If a person in your life is constantly making decisions for you and trying to dictate the emotions that you’re feeling, there’s a good chance that they’ve been gaslighting you for a long time. You don’t need someone to speak for you when it comes to how you feel and what you want out of life.
When you’re being gaslighted, your natural instincts typically raise a flag that something is wrong. Gaslighters who regularly put you down, make you feel insecure and try to break your spirit. These aren’t exactly the type of people you want to talk about with people who actually care about you.
If you’re ever hiding details of the relationship from others because you know that it’s bad, that’s a sign something is wrong. Not to mention, this is exactly what gaslighters want--to isolate you from the people who care about you so that you come to fully depend on them.

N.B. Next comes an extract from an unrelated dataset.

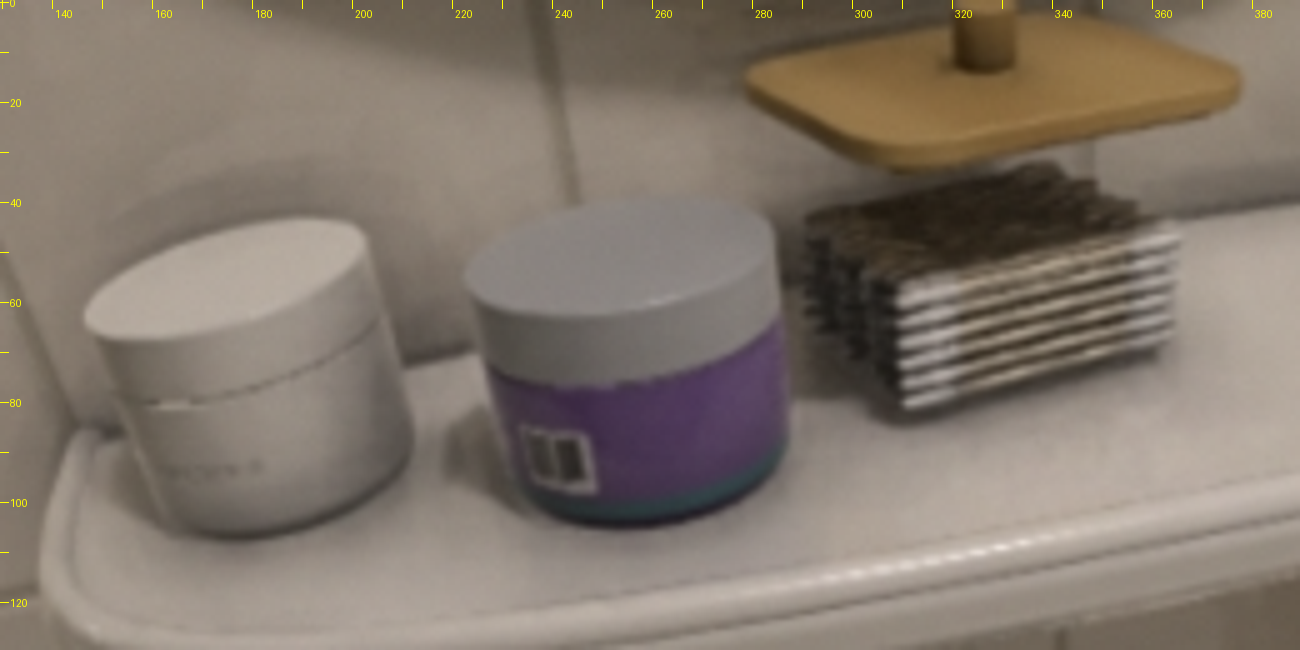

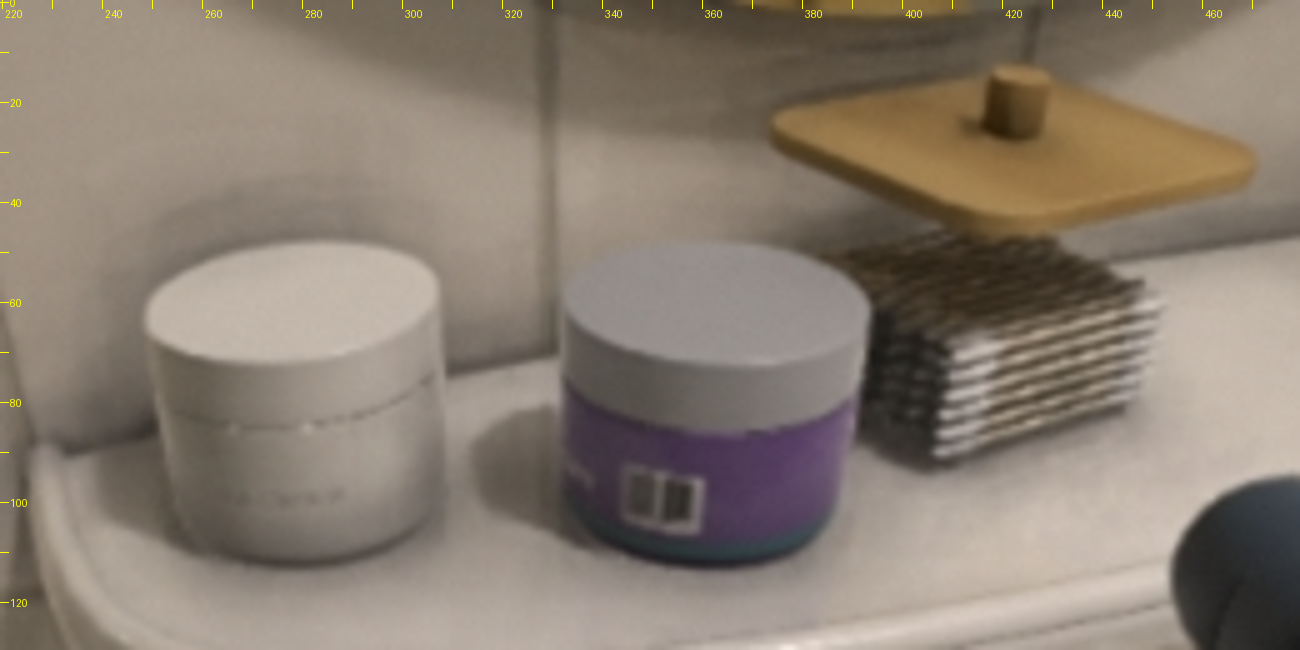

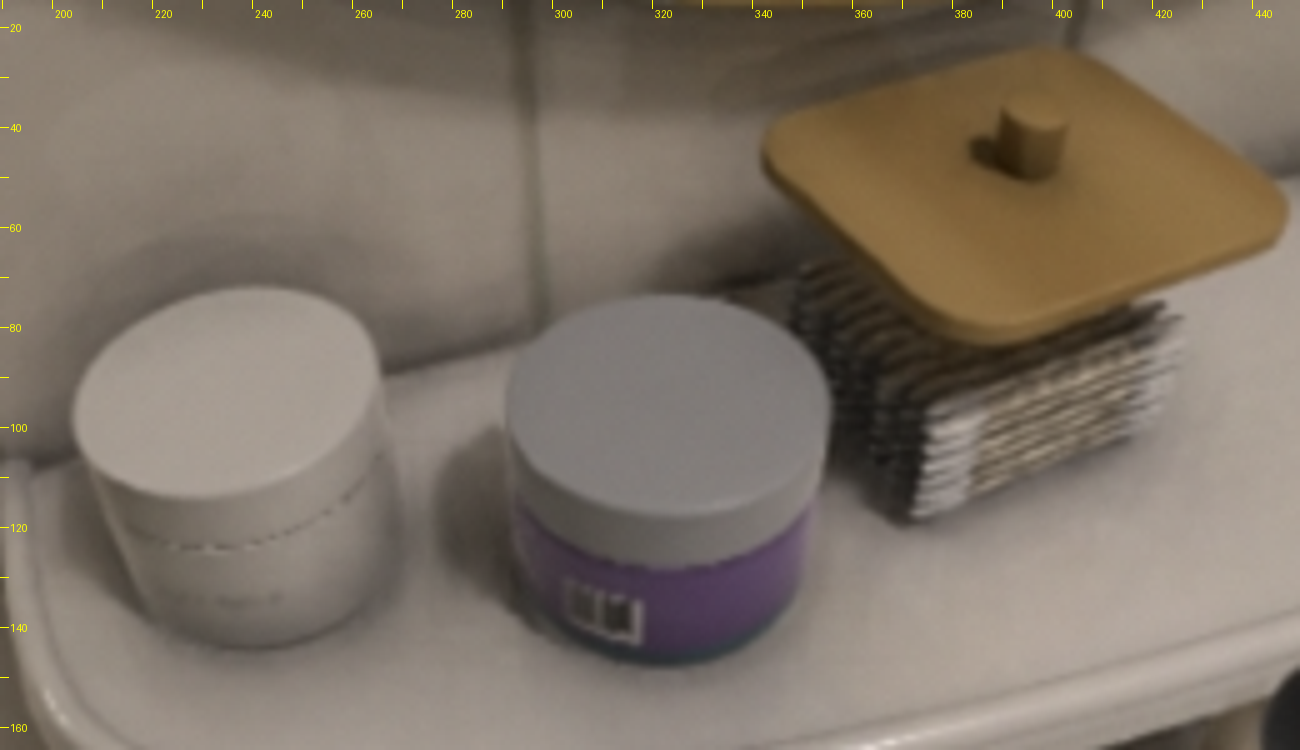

Gaslighters lie, manipulate, deny and falsify every little detail of your world. They’re never responsible for anything that upsets you and never admit to any wrongdoing on their part. They will flat out deny things ever happened and will lie and manipulate to make you feel as though you’re the one in the wrong, not them. Eventually, you start to question whether or not the reality you’re perceiving is actually real.
At a certain point, you realize that everything you say is ultimately used against you, so you start to think that you’re better off just staying quiet. Feeling suffocated and uncomfortable in your own space is a good sign that you’re being gaslighted.
When the last thing you want is to be berated and belittled, it’s easy to just tell lies. If you have even the smallest hunch that the truth will set the gaslighter off on some negative rant, why not just tell them what they want to hear? You shouldn’t need to lie all the time in order to make a relationship work.